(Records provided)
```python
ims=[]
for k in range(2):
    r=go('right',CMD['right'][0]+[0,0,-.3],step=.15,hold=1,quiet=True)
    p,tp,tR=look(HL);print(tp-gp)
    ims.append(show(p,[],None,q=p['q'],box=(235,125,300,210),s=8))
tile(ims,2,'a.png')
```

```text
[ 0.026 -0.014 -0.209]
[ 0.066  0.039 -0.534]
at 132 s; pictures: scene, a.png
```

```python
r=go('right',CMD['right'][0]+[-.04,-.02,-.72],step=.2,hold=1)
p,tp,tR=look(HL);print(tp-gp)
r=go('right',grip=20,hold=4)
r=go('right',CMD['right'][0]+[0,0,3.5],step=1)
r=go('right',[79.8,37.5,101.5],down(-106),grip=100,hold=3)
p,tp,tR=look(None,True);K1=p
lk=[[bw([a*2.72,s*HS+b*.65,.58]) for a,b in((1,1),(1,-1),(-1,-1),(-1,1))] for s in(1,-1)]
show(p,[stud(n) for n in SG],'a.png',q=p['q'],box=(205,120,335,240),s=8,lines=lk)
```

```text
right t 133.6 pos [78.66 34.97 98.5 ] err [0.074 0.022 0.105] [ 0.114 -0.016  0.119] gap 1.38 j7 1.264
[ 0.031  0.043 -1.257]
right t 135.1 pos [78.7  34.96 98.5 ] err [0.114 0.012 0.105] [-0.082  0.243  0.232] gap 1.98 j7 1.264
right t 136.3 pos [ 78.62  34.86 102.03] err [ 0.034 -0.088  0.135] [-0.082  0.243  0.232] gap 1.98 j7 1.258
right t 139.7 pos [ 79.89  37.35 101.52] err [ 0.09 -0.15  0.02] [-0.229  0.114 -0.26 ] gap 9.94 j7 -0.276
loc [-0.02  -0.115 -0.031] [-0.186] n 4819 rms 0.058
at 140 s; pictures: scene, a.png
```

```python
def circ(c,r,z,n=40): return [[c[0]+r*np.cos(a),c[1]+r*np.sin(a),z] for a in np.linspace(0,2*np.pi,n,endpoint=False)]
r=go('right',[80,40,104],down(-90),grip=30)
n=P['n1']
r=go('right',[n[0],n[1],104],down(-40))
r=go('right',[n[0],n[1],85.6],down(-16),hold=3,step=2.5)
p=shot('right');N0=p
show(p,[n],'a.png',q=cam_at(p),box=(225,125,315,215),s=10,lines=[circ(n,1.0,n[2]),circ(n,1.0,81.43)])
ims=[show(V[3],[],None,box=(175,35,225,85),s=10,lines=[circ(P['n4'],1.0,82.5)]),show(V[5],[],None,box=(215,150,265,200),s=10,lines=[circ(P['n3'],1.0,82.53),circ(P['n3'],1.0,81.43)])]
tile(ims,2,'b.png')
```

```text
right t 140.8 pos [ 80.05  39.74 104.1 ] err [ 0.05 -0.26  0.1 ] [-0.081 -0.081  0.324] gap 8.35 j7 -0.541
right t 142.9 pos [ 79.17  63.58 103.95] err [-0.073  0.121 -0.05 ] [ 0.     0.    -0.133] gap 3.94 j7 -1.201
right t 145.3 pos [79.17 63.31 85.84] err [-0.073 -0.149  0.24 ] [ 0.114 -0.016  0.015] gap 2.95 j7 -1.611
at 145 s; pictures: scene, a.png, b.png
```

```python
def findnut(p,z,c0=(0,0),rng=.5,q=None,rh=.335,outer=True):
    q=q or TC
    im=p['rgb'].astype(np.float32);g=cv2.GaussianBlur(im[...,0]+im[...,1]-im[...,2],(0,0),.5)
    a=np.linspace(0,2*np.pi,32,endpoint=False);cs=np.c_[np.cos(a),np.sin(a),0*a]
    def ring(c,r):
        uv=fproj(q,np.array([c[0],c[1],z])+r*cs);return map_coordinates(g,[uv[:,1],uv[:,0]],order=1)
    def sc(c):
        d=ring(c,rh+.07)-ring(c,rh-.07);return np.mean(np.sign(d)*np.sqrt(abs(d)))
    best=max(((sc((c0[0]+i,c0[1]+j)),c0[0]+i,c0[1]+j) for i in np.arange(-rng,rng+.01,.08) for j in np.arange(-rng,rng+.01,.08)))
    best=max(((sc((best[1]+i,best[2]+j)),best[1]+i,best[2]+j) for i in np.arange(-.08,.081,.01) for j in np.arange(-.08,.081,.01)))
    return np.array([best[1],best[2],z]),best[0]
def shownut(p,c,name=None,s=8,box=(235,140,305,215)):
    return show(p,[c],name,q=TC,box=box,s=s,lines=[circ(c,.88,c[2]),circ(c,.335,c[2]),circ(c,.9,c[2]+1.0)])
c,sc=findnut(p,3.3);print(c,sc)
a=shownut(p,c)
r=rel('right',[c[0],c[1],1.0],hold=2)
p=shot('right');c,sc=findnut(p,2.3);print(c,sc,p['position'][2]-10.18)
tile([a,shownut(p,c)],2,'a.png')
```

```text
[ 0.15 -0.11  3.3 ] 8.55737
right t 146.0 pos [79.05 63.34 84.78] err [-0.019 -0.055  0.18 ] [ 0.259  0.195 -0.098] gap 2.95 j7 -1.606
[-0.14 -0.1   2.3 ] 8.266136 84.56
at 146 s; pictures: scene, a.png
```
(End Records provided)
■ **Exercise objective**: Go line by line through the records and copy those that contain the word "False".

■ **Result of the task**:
def circ(c,r,z,n=40): return [[c[0]+r*np.cos(a),c[1]+r*np.sin(a),z] for a in np.linspace(0,2*np.pi,n,endpoint=False)]
    a=np.linspace(0,2*np.pi,32,endpoint=False);cs=np.c_[np.cos(a),np.sin(a),0*a]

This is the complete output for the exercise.